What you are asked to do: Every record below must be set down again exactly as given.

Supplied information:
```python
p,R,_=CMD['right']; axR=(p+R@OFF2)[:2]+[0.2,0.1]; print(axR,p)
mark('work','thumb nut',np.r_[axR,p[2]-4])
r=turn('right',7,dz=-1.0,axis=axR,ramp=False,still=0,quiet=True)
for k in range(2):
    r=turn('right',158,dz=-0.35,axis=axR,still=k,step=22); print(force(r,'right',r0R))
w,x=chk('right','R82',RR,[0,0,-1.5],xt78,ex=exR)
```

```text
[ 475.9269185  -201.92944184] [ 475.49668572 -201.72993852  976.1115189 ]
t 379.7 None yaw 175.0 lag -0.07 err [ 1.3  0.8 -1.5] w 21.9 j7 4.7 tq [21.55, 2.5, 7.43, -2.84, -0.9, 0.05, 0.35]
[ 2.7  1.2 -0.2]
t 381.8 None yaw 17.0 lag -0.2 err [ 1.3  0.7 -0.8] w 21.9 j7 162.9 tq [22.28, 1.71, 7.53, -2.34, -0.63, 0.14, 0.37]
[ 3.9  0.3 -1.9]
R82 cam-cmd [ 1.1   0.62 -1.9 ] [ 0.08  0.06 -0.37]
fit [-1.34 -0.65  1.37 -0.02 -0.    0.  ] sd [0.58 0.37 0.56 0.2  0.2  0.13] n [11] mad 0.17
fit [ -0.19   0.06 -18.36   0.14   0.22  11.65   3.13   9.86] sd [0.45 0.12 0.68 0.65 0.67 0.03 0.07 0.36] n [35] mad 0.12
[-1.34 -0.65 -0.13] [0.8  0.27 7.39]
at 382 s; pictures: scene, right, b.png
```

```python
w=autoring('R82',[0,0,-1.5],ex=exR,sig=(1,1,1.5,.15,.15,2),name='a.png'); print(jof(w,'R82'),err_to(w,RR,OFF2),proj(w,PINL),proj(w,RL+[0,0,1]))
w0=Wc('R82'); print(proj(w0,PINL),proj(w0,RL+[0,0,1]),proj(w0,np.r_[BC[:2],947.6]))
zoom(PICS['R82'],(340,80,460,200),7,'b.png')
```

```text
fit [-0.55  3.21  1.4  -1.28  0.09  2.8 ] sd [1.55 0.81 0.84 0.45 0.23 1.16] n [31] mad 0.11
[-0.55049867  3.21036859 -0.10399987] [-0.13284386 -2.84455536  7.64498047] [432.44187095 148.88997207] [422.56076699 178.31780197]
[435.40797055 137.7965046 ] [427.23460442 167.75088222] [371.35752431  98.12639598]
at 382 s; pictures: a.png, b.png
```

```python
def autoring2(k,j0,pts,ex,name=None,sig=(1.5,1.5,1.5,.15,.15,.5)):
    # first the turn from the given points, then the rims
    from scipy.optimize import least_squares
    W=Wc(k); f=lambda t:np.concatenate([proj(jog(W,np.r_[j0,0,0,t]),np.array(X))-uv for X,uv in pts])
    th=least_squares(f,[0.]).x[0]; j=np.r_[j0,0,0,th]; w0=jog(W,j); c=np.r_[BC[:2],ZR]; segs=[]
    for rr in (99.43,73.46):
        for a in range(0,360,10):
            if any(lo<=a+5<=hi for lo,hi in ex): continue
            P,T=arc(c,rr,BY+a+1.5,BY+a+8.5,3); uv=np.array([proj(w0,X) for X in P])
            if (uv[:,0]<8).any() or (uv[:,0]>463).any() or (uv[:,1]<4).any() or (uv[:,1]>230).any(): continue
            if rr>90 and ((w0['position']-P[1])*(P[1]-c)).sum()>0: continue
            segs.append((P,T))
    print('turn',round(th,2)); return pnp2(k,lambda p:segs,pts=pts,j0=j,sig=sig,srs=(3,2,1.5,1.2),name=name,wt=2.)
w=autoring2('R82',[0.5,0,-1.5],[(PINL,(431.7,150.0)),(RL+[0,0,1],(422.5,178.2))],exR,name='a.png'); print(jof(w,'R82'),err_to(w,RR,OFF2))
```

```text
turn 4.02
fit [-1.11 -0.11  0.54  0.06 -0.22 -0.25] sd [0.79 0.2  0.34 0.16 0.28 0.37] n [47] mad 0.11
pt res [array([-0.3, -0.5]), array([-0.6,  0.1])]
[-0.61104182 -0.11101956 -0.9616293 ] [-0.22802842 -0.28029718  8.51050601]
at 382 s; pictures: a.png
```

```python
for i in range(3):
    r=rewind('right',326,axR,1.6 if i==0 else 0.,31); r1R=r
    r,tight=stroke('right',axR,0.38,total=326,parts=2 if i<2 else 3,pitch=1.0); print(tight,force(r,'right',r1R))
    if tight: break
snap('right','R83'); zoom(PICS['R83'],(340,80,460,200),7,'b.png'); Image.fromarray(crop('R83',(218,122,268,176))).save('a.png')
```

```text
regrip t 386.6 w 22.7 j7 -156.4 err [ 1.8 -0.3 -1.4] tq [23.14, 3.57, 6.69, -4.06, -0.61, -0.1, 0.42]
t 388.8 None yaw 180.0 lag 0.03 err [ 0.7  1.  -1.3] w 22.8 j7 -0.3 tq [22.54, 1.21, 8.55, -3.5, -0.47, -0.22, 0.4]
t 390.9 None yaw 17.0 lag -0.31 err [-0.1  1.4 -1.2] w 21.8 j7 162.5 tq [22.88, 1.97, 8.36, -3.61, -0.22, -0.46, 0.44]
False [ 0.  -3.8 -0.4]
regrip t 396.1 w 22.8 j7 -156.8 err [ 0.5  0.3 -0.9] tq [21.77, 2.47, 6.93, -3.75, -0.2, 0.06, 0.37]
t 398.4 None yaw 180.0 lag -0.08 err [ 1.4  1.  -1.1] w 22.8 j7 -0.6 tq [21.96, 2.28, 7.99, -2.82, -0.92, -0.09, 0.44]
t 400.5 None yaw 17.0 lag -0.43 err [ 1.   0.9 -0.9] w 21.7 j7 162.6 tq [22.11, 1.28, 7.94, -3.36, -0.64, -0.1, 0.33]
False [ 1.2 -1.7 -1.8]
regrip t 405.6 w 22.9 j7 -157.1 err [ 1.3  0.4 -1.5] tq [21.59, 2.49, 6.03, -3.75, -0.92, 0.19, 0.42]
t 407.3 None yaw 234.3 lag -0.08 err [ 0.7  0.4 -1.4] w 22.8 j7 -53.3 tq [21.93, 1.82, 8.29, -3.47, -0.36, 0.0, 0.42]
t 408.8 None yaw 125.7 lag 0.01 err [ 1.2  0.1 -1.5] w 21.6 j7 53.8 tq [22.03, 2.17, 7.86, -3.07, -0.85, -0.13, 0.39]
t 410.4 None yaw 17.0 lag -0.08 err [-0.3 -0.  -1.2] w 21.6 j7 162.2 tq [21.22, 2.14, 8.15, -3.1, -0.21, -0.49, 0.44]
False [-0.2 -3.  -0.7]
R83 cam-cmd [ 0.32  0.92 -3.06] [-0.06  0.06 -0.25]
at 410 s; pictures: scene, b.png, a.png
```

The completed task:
```python
p,R,_=CMD['right']; axR=(p+R@OFF2)[:2]+[0.2,0.1]; print(axR,p)
mark('work','thumb nut',np.r_[axR,p[2]-4])
r=turn('right',7,dz=-1.0,axis=axR,ramp=False,still=0,quiet=True)
for k in range(2):
    r=turn('right',158,dz=-0.35,axis=axR,still=k,step=22); print(force(r,'right',r0R))
w,x=chk('right','R82',RR,[0,0,-1.5],xt78,ex=exR)
```

```text
[ 475.9269185  -201.92944184] [ 475.49668572 -201.72993852  976.1115189 ]
t 379.7 None yaw 175.0 lag -0.07 err [ 1.3  0.8 -1.5] w 21.9 j7 4.7 tq [21.55, 2.5, 7.43, -2.84, -0.9, 0.05, 0.35]
[ 2.7  1.2 -0.2]
t 381.8 None yaw 17.0 lag -0.2 err [ 1.3  0.7 -0.8] w 21.9 j7 162.9 tq [22.28, 1.71, 7.53, -2.34, -0.63, 0.14, 0.37]
[ 3.9  0.3 -1.9]
R82 cam-cmd [ 1.1   0.62 -1.9 ] [ 0.08  0.06 -0.37]
fit [-1.34 -0.65  1.37 -0.02 -0.    0.  ] sd [0.58 0.37 0.56 0.2  0.2  0.13] n [11] mad 0.17
fit [ -0.19   0.06 -18.36   0.14   0.22  11.65   3.13   9.86] sd [0.45 0.12 0.68 0.65 0.67 0.03 0.07 0.36] n [35] mad 0.12
[-1.34 -0.65 -0.13] [0.8  0.27 7.39]
at 382 s; pictures: scene, right, b.png
```

```python
w=autoring('R82',[0,0,-1.5],ex=exR,sig=(1,1,1.5,.15,.15,2),name='a.png'); print(jof(w,'R82'),err_to(w,RR,OFF2),proj(w,PINL),proj(w,RL+[0,0,1]))
w0=Wc('R82'); print(proj(w0,PINL),proj(w0,RL+[0,0,1]),proj(w0,np.r_[BC[:2],947.6]))
zoom(PICS['R82'],(340,80,460,200),7,'b.png')
```

```text
fit [-0.55  3.21  1.4  -1.28  0.09  2.8 ] sd [1.55 0.81 0.84 0.45 0.23 1.16] n [31] mad 0.11
[-0.55049867  3.21036859 -0.10399987] [-0.13284386 -2.84455536  7.64498047] [432.44187095 148.88997207] [422.56076699 178.31780197]
[435.40797055 137.7965046 ] [427.23460442 167.75088222] [371.35752431  98.12639598]
at 382 s; pictures: a.png, b.png
```

```python
def autoring2(k,j0,pts,ex,name=None,sig=(1.5,1.5,1.5,.15,.15,.5)):
    # first the turn from the given points, then the rims
    from scipy.optimize import least_squares
    W=Wc(k); f=lambda t:np.concatenate([proj(jog(W,np.r_[j0,0,0,t]),np.array(X))-uv for X,uv in pts])
    th=least_squares(f,[0.]).x[0]; j=np.r_[j0,0,0,th]; w0=jog(W,j); c=np.r_[BC[:2],ZR]; segs=[]
    for rr in (99.43,73.46):
        for a in range(0,360,10):
            if any(lo<=a+5<=hi for lo,hi in ex): continue
            P,T=arc(c,rr,BY+a+1.5,BY+a+8.5,3); uv=np.array([proj(w0,X) for X in P])
            if (uv[:,0]<8).any() or (uv[:,0]>463).any() or (uv[:,1]<4).any() or (uv[:,1]>230).any(): continue
            if rr>90 and ((w0['position']-P[1])*(P[1]-c)).sum()>0: continue
            segs.append((P,T))
    print('turn',round(th,2)); return pnp2(k,lambda p:segs,pts=pts,j0=j,sig=sig,srs=(3,2,1.5,1.2),name=name,wt=2.)
w=autoring2('R82',[0.5,0,-1.5],[(PINL,(431.7,150.0)),(RL+[0,0,1],(422.5,178.2))],exR,name='a.png'); print(jof(w,'R82'),err_to(w,RR,OFF2))
```

```text
turn 4.02
fit [-1.11 -0.11  0.54  0.06 -0.22 -0.25] sd [0.79 0.2  0.34 0.16 0.28 0.37] n [47] mad 0.11
pt res [array([-0.3, -0.5]), array([-0.6,  0.1])]
[-0.61104182 -0.11101956 -0.9616293 ] [-0.22802842 -0.28029718  8.51050601]
at 382 s; pictures: a.png
```

```python
for i in range(3):
    r=rewind('right',326,axR,1.6 if i==0 else 0.,31); r1R=r
    r,tight=stroke('right',axR,0.38,total=326,parts=2 if i<2 else 3,pitch=1.0); print(tight,force(r,'right',r1R))
    if tight: break
snap('right','R83'); zoom(PICS['R83'],(340,80,460,200),7,'b.png'); Image.fromarray(crop('R83',(218,122,268,176))).save('a.png')
```

```text
regrip t 386.6 w 22.7 j7 -156.4 err [ 1.8 -0.3 -1.4] tq [23.14, 3.57, 6.69, -4.06, -0.61, -0.1, 0.42]
t 388.8 None yaw 180.0 lag 0.03 err [ 0.7  1.  -1.3] w 22.8 j7 -0.3 tq [22.54, 1.21, 8.55, -3.5, -0.47, -0.22, 0.4]
t 390.9 None yaw 17.0 lag -0.31 err [-0.1  1.4 -1.2] w 21.8 j7 162.5 tq [22.88, 1.97, 8.36, -3.61, -0.22, -0.46, 0.44]
False [ 0.  -3.8 -0.4]
regrip t 396.1 w 22.8 j7 -156.8 err [ 0.5  0.3 -0.9] tq [21.77, 2.47, 6.93, -3.75, -0.2, 0.06, 0.37]
t 398.4 None yaw 180.0 lag -0.08 err [ 1.4  1.  -1.1] w 22.8 j7 -0.6 tq [21.96, 2.28, 7.99, -2.82, -0.92, -0.09, 0.44]
t 400.5 None yaw 17.0 lag -0.43 err [ 1.   0.9 -0.9] w 21.7 j7 162.6 tq [22.11, 1.28, 7.94, -3.36, -0.64, -0.1, 0.33]
False [ 1.2 -1.7 -1.8]
regrip t 405.6 w 22.9 j7 -157.1 err [ 1.3  0.4 -1.5] tq [21.59, 2.49, 6.03, -3.75, -0.92, 0.19, 0.42]
t 407.3 None yaw 234.3 lag -0.08 err [ 0.7  0.4 -1.4] w 22.8 j7 -53.3 tq [21.93, 1.82, 8.29, -3.47, -0.36, 0.0, 0.42]
t 408.8 None yaw 125.7 lag 0.01 err [ 1.2  0.1 -1.5] w 21.6 j7 53.8 tq [22.03, 2.17, 7.86, -3.07, -0.85, -0.13, 0.39]
t 410.4 None yaw 17.0 lag -0.08 err [-0.3 -0.  -1.2] w 21.6 j7 162.2 tq [21.22, 2.14, 8.15, -3.1, -0.21, -0.49, 0.44]
False [-0.2 -3.  -0.7]
R83 cam-cmd [ 0.32  0.92 -3.06] [-0.06  0.06 -0.25]
at 410 s; pictures: scene, b.png, a.png
```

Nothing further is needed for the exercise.